Müslüman, ibadetin genel prensiplerine emredildiği şekilde uymak durumunda­dır. Yeni bir tapınma şekli getiremez. Fa­kat hayatın geneline ilişkin konularda ih­tiyaçlar doğrultusunda kendi düşünceleri­ni uygulayabilir.

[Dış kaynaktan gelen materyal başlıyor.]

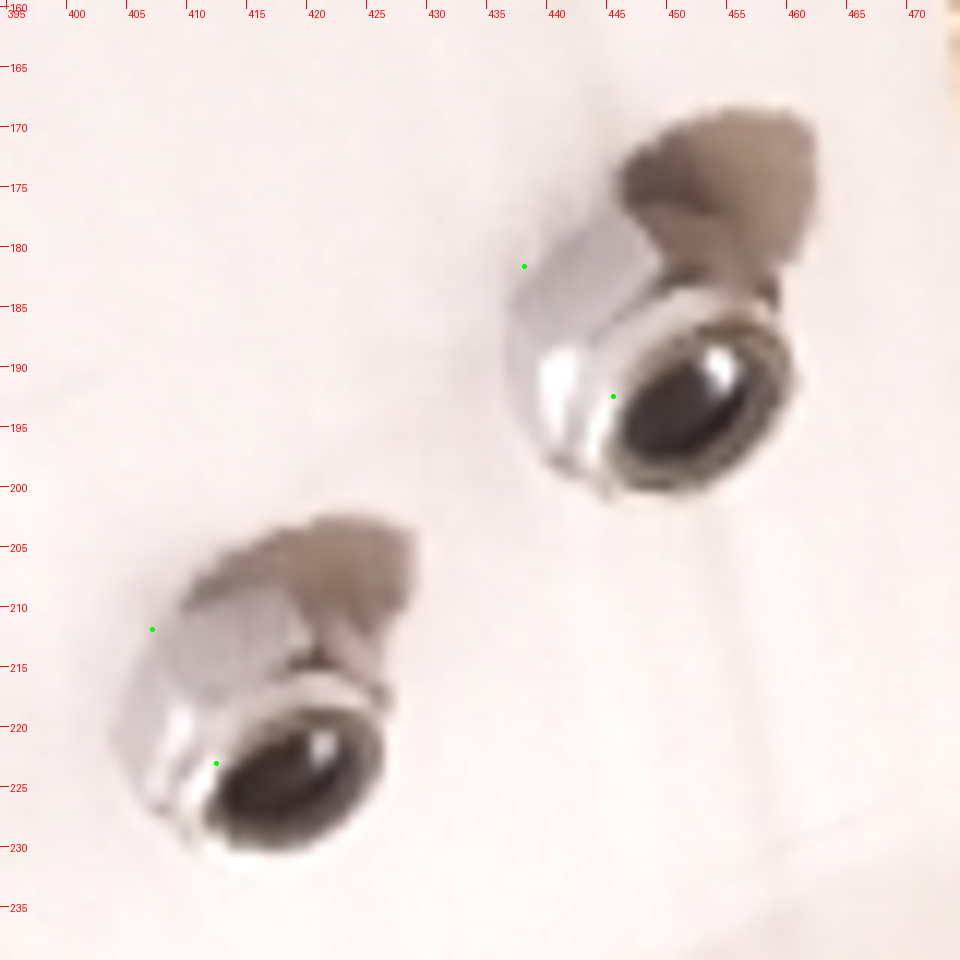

3- İbadet kurumunun doğrudan dinî konu­sudur ve Şeriatın emirleri olmadan haya­tın geneline ilişkin konularda (muamelât) müslümanlar ihtiyaçlarına ve prob­lemlerine yukarıda açıklandığı şekilde bağımsızca karar verebilirler. Yeni ka­nunlar yapabilirler. Bunlar İslâm'ın ger­çek özelliklerinden hareket etmelidir. Halkı tiksindirici özellik taşımamalıdır. İslâmm genel çizgi ve anlayışına uygun düşmelidir. Aynı zamanda halkın gerçek ihtiyaçlarını konu almalıdır, Buna mesele-i mürsele denilmektedir. Başka her­hangi bir yol emredilmediğinde, kendi tercihlerimize ulaşmak için izlediğimiz yoldur. Şâtibî'ye göre, bunun sözkonusu olabilmesi için belirgin şartların gerçek olması gerekir.

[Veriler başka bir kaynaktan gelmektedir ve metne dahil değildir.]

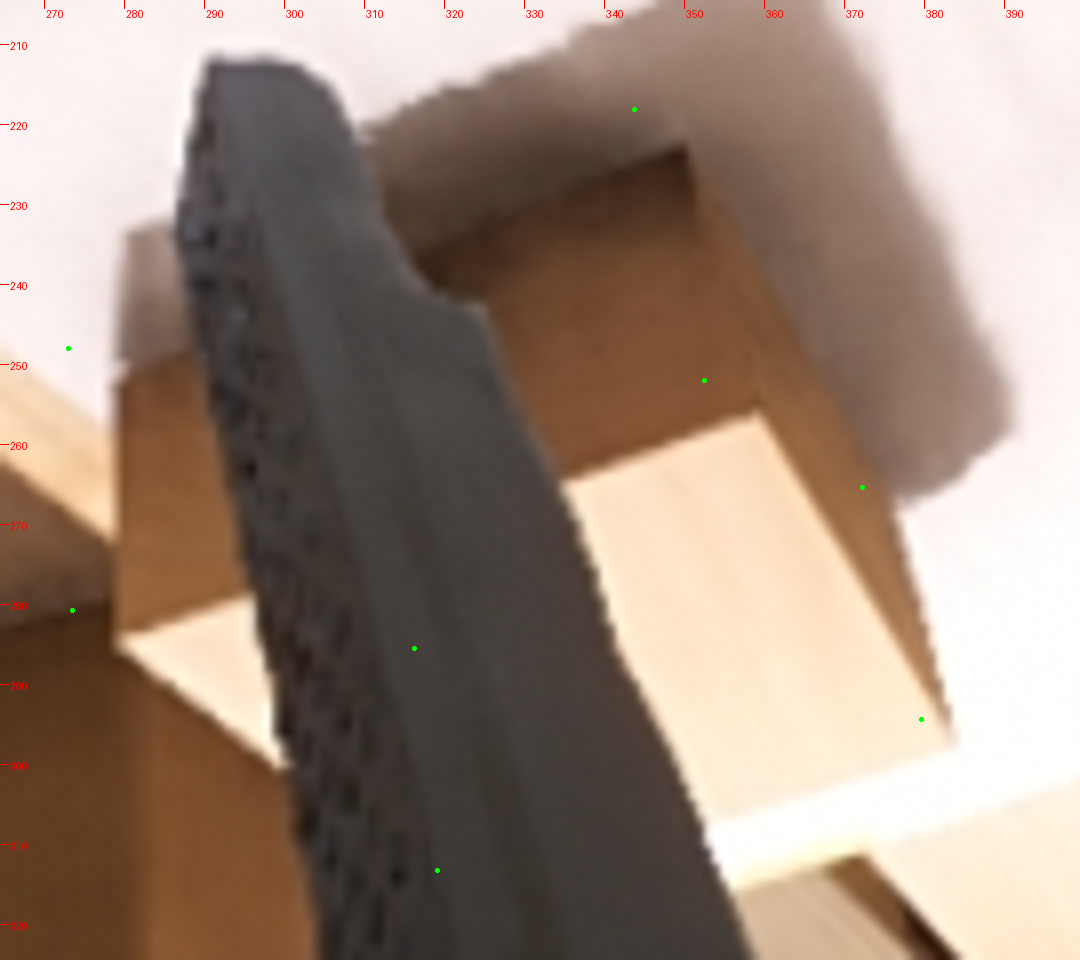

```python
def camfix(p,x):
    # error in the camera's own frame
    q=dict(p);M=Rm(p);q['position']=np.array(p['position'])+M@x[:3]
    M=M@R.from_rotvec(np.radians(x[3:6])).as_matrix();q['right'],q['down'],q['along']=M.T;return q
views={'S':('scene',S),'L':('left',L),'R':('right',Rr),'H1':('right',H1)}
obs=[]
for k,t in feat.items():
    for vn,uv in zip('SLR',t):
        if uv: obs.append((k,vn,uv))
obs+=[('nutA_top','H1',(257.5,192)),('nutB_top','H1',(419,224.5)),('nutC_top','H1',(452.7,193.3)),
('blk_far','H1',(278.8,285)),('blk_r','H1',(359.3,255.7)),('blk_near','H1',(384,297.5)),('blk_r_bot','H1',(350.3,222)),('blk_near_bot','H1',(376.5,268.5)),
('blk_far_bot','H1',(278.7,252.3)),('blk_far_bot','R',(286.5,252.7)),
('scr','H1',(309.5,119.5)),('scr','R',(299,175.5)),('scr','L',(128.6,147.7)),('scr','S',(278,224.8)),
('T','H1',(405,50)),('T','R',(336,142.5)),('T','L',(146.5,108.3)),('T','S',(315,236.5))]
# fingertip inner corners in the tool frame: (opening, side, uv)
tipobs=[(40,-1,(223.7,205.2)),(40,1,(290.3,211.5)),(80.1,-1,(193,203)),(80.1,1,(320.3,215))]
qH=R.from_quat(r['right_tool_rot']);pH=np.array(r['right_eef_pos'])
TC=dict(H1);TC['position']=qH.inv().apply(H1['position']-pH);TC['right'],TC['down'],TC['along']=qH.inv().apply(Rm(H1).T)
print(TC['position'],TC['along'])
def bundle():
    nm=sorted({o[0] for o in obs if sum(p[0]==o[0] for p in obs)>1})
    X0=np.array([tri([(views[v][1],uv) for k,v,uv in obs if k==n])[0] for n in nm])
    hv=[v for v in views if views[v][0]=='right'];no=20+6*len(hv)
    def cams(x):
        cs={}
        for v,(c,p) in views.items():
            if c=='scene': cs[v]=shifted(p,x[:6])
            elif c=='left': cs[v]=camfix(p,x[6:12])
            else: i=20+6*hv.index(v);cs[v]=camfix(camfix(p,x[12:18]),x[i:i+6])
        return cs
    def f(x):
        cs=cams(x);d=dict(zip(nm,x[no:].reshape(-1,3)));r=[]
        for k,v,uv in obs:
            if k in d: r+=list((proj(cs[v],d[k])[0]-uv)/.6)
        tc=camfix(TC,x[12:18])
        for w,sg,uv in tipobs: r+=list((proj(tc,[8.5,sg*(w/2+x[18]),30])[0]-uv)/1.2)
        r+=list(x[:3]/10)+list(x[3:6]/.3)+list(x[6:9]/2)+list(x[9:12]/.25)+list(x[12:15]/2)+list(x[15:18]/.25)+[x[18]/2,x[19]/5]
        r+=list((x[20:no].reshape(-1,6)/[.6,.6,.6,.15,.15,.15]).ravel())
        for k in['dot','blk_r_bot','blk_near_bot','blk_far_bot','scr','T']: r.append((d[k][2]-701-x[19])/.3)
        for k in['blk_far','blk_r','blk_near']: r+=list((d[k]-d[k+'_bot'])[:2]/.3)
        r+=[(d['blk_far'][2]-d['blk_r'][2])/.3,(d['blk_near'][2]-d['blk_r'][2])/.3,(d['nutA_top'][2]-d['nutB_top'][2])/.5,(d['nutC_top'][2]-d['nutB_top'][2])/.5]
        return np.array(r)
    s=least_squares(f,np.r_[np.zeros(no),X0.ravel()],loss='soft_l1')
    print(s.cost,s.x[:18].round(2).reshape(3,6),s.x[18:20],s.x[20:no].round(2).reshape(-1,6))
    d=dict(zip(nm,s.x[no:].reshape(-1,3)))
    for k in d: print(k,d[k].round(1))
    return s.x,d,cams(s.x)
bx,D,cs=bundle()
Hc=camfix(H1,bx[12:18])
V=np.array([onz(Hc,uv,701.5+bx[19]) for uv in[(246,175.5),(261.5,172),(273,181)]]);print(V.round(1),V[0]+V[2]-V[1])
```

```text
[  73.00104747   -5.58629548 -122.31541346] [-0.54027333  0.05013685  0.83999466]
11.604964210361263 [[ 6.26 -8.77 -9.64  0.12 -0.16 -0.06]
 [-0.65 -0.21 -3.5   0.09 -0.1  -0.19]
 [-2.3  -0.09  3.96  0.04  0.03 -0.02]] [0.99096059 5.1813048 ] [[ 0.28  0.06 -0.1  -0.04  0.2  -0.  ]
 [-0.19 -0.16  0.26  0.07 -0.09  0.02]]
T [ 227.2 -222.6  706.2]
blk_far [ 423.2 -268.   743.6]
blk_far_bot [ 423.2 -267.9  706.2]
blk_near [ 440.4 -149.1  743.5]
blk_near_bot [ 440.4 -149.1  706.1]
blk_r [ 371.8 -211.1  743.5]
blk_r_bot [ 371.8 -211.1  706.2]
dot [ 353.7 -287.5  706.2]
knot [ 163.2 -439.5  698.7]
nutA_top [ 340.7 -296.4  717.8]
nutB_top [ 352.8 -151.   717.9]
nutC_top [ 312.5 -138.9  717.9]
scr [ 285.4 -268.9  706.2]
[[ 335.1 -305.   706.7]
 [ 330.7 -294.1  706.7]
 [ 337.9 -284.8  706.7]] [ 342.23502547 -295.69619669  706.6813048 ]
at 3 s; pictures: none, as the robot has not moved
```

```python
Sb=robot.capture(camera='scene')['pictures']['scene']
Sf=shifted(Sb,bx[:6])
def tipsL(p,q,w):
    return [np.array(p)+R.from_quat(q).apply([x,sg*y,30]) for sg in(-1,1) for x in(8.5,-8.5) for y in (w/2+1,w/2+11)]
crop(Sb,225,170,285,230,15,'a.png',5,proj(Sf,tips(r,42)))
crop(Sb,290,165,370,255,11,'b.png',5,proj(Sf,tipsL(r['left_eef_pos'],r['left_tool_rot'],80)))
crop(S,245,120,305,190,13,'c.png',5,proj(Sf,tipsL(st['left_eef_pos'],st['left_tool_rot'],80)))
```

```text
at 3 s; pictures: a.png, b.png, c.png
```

a- Yapılan kanunlar Şeriate aykırı düş­memeli ve halkı bıktırmamalıdır.

b- Halk tarafından anlaşılabilir ve kabul edilebilir olmalıdır.

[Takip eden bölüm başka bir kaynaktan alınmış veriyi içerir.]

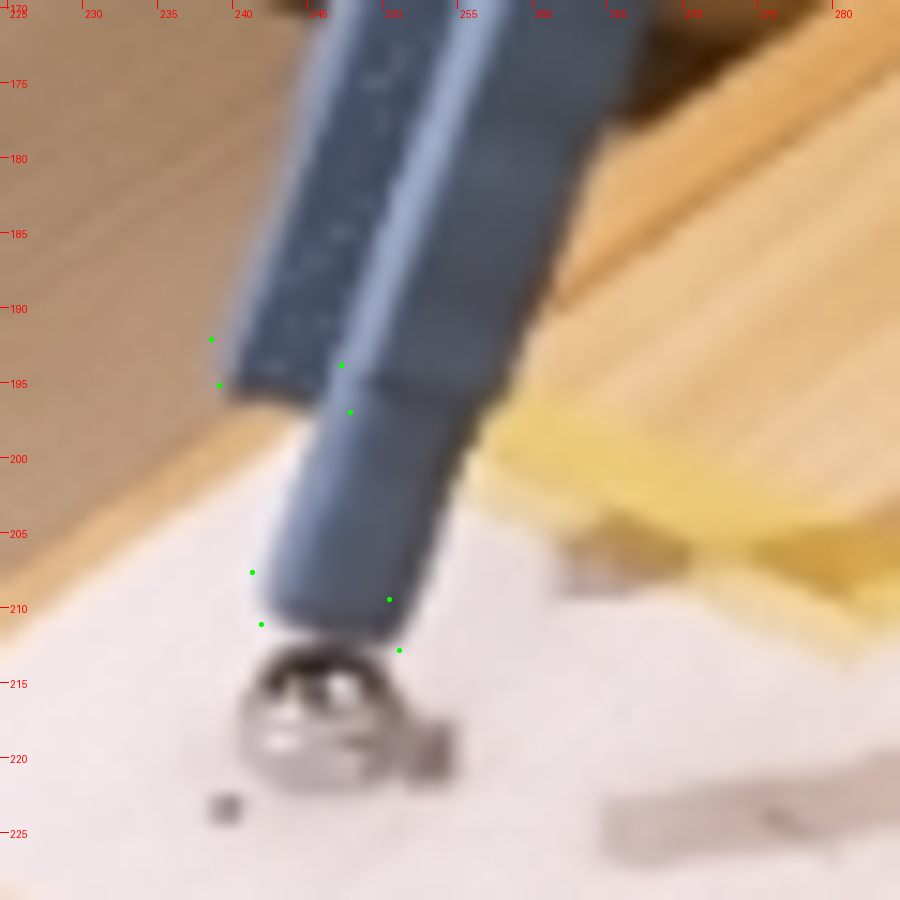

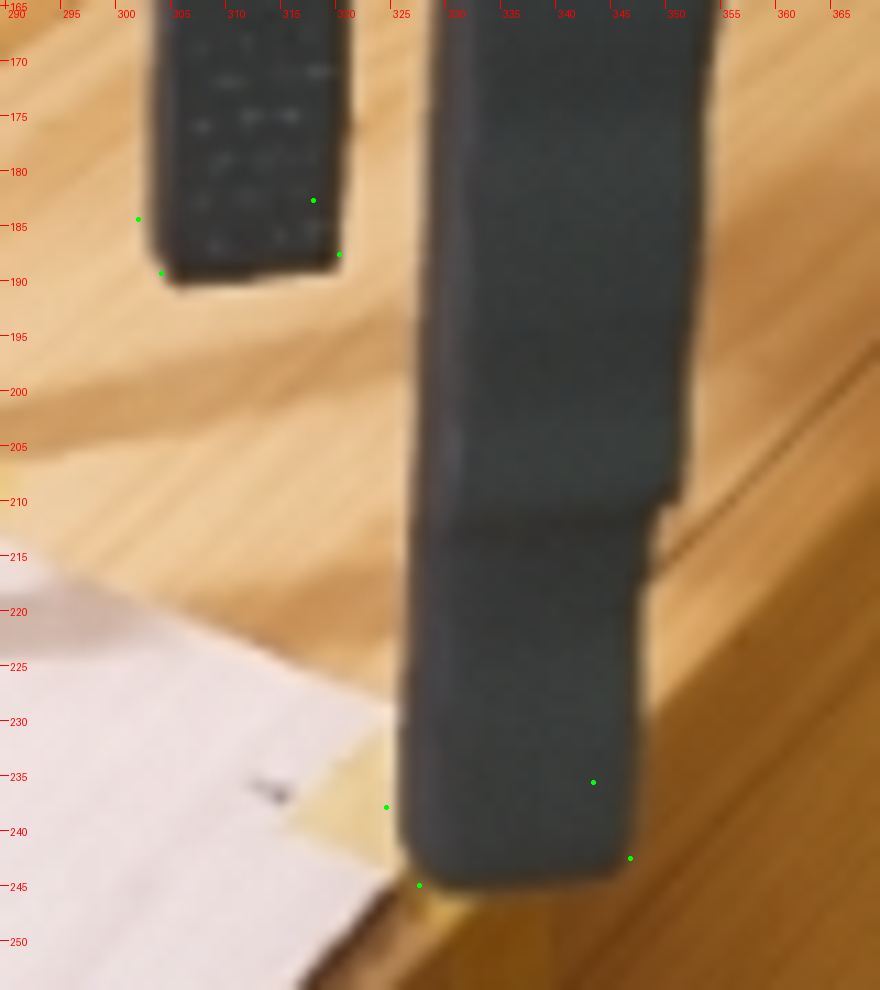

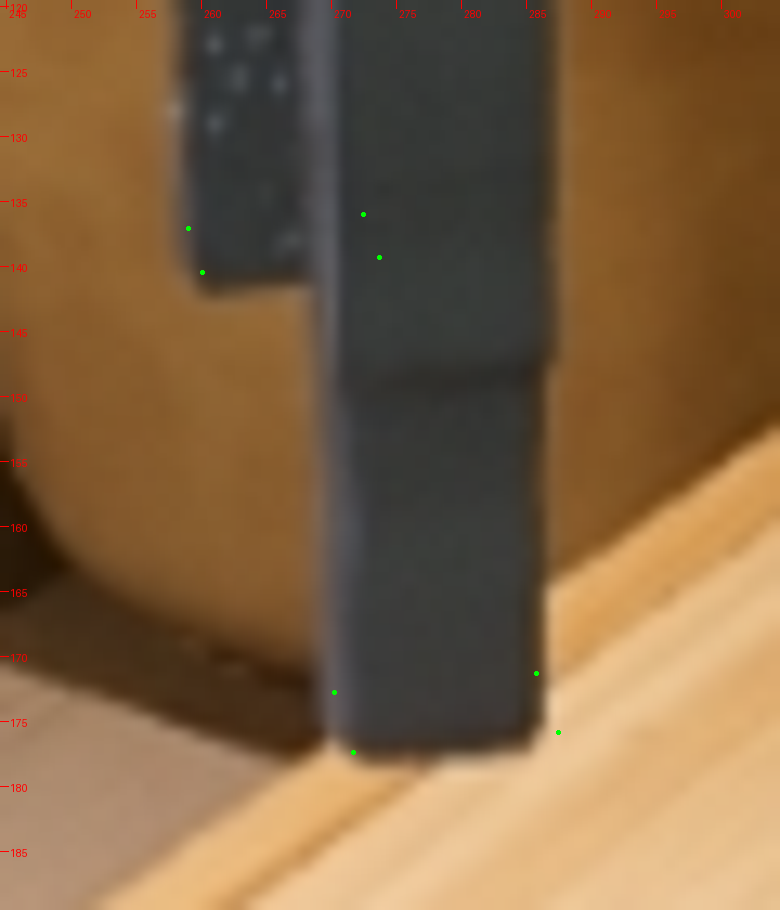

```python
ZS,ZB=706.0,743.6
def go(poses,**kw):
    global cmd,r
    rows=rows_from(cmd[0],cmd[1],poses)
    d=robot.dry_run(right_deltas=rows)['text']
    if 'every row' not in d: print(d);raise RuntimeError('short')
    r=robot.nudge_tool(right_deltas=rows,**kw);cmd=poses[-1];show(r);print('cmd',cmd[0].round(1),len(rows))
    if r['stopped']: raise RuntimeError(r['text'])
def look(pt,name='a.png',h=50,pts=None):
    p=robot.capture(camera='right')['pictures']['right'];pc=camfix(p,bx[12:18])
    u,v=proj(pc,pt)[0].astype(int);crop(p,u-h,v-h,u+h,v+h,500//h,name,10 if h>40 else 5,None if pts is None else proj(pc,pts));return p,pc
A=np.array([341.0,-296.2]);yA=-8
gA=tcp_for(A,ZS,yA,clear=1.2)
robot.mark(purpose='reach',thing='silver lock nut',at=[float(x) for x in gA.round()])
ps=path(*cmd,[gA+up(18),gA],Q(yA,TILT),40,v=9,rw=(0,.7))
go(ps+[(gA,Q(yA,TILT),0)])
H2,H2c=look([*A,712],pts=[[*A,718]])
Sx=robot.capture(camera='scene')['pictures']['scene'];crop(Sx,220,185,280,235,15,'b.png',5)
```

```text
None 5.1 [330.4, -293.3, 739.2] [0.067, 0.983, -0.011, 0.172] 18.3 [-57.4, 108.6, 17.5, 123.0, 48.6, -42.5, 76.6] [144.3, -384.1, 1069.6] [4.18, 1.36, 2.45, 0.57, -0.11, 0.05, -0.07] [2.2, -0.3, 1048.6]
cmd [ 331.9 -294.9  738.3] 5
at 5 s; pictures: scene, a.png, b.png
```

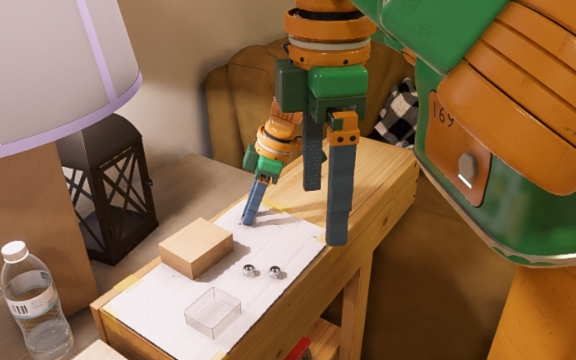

c- Gerçek bir imtiyaz olmalı ve meşak­kat getirmekten uzak olmalıdır,  (el-İ'tisâm, c. II, ss. 118-119).

Bu şartlara göz atıldığında bunların çok özel şartlar olmadığı fakat yeni problemlerin mut­laka umûmun faydası ve halkın refahı gözönüne alınıp İslâm inancının genel çizgisine uygun olmasına dikkat ederek karar verilmesi gerektiği anlaşılır. Bu nedenle İçtihad yalnız­ca İslâm yasalarının dinamizmini temin et­mekte en etkili ve kullanışlı birim olmakla kalmaz; aynı zamanda ihtiyaçlar ve sosyal ha­reketlerin zamana ve mekâna göre değişmesi­ne ayak uydurmak suretiyle sistemin canlılı­ğını ve gücünü hiçbir zaman yitirmemesini, çürüme ve çöküşe mahal bırakılmamasını sağlar.